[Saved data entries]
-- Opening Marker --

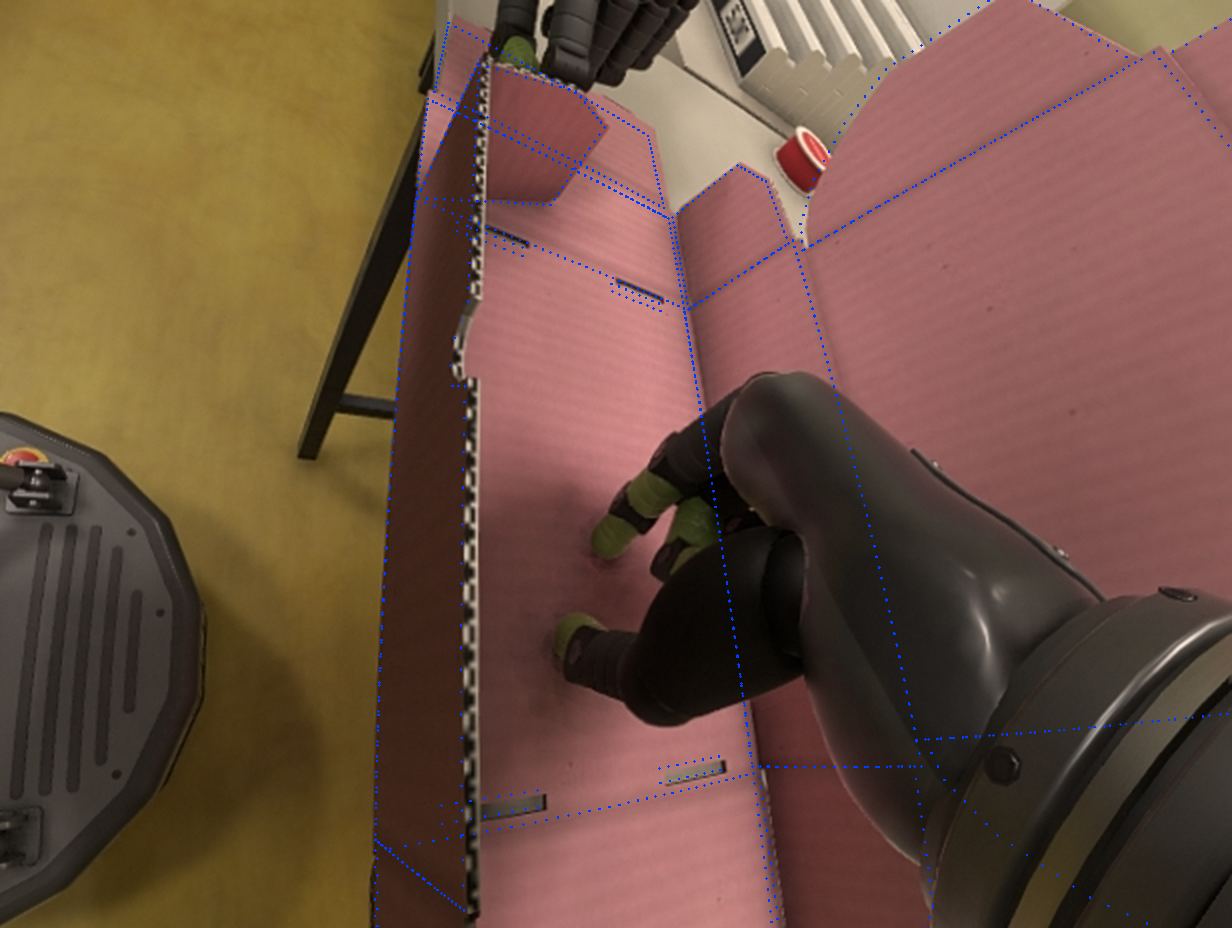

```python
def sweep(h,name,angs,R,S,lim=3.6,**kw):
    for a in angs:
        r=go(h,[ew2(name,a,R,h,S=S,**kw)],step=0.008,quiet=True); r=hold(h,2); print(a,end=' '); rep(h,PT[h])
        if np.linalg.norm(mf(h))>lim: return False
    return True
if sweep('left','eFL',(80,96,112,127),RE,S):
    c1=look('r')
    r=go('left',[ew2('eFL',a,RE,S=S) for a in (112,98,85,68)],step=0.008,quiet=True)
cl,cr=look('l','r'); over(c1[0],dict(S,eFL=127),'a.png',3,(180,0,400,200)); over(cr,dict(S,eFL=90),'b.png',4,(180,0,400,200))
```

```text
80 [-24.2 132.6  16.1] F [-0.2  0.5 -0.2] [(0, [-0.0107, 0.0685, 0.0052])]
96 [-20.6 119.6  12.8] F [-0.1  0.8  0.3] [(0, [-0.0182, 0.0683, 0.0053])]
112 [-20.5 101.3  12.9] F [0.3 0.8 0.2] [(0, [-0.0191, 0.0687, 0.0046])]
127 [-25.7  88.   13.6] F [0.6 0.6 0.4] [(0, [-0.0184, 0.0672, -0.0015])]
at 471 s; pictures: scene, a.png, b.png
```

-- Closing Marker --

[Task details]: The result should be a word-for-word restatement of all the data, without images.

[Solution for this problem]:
```python
def sweep(h,name,angs,R,S,lim=3.6,**kw):
    for a in angs:
        r=go(h,[ew2(name,a,R,h,S=S,**kw)],step=0.008,quiet=True); r=hold(h,2); print(a,end=' '); rep(h,PT[h])
        if np.linalg.norm(mf(h))>lim: return False
    return True
if sweep('left','eFL',(80,96,112,127),RE,S):
    c1=look('r')
    r=go('left',[ew2('eFL',a,RE,S=S) for a in (112,98,85,68)],step=0.008,quiet=True)
cl,cr=look('l','r'); over(c1[0],dict(S,eFL=127),'a.png',3,(180,0,400,200)); over(cr,dict(S,eFL=90),'b.png',4,(180,0,400,200))
```

```text
80 [-24.2 132.6  16.1] F [-0.2  0.5 -0.2] [(0, [-0.0107, 0.0685, 0.0052])]
96 [-20.6 119.6  12.8] F [-0.1  0.8  0.3] [(0, [-0.0182, 0.0683, 0.0053])]
112 [-20.5 101.3  12.9] F [0.3 0.8 0.2] [(0, [-0.0191, 0.0687, 0.0046])]
127 [-25.7  88.   13.6] F [0.6 0.6 0.4] [(0, [-0.0184, 0.0672, -0.0015])]
at 471 s; pictures: scene, a.png, b.png
```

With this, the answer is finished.